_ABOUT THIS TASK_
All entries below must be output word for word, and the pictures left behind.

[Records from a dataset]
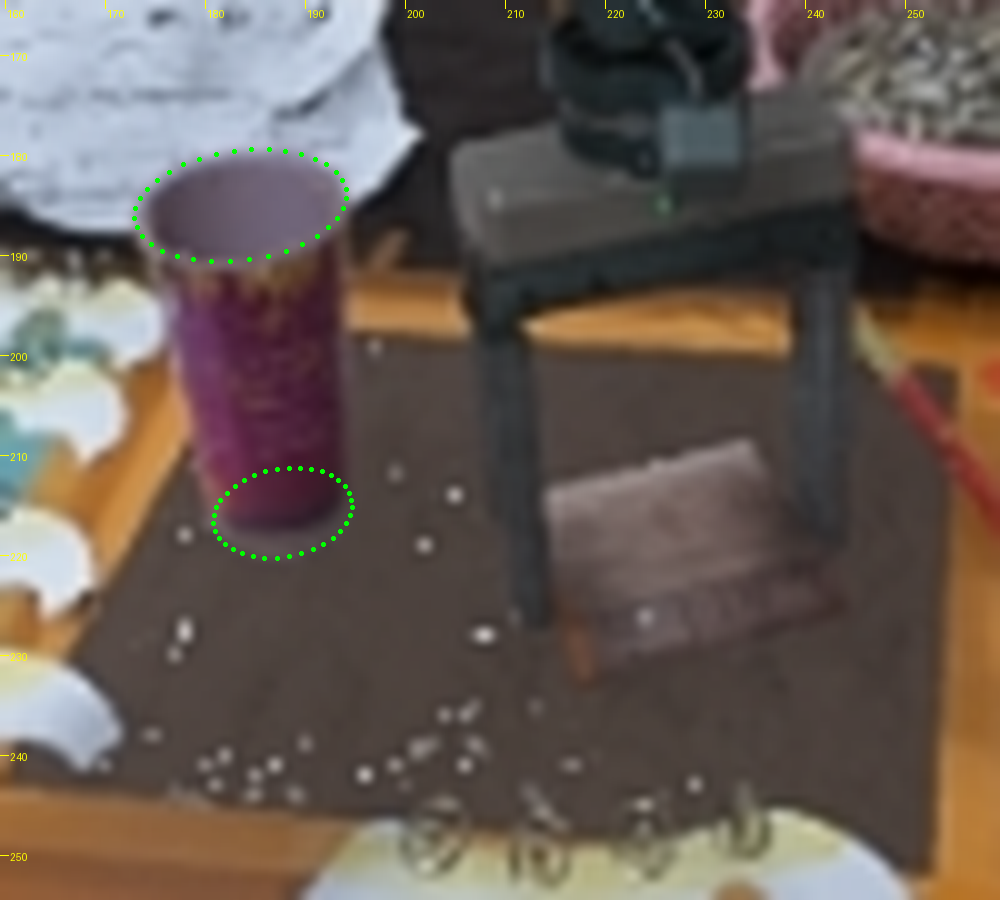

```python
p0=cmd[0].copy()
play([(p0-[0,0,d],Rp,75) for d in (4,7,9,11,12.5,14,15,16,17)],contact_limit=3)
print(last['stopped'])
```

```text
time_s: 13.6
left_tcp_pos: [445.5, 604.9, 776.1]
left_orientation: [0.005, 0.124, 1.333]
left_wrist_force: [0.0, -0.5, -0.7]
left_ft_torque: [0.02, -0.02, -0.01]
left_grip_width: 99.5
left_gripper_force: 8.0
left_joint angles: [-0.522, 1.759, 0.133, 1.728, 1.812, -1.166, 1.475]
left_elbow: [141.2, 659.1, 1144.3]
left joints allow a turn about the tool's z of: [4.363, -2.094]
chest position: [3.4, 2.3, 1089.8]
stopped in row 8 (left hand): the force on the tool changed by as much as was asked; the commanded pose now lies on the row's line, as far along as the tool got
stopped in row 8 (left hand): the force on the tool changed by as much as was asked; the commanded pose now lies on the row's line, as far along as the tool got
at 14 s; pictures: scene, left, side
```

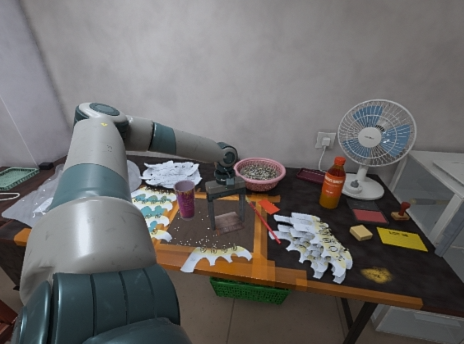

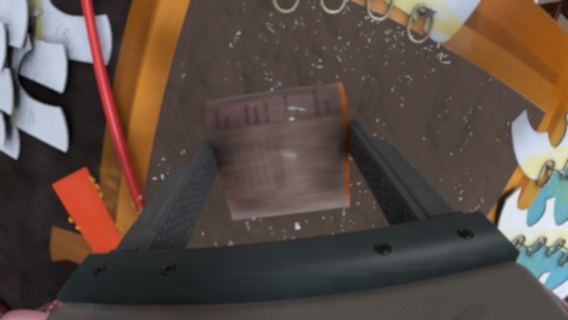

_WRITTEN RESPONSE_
```python
p0=cmd[0].copy()
play([(p0-[0,0,d],Rp,75) for d in (4,7,9,11,12.5,14,15,16,17)],contact_limit=3)
print(last['stopped'])
```

```text
time_s: 13.6
left_tcp_pos: [445.5, 604.9, 776.1]
left_orientation: [0.005, 0.124, 1.333]
left_wrist_force: [0.0, -0.5, -0.7]
left_ft_torque: [0.02, -0.02, -0.01]
left_grip_width: 99.5
left_gripper_force: 8.0
left_joint angles: [-0.522, 1.759, 0.133, 1.728, 1.812, -1.166, 1.475]
left_elbow: [141.2, 659.1, 1144.3]
left joints allow a turn about the tool's z of: [4.363, -2.094]
chest position: [3.4, 2.3, 1089.8]
stopped in row 8 (left hand): the force on the tool changed by as much as was asked; the commanded pose now lies on the row's line, as far along as the tool got
stopped in row 8 (left hand): the force on the tool changed by as much as was asked; the commanded pose now lies on the row's line, as far along as the tool got
at 14 s; pictures: scene, left, side
```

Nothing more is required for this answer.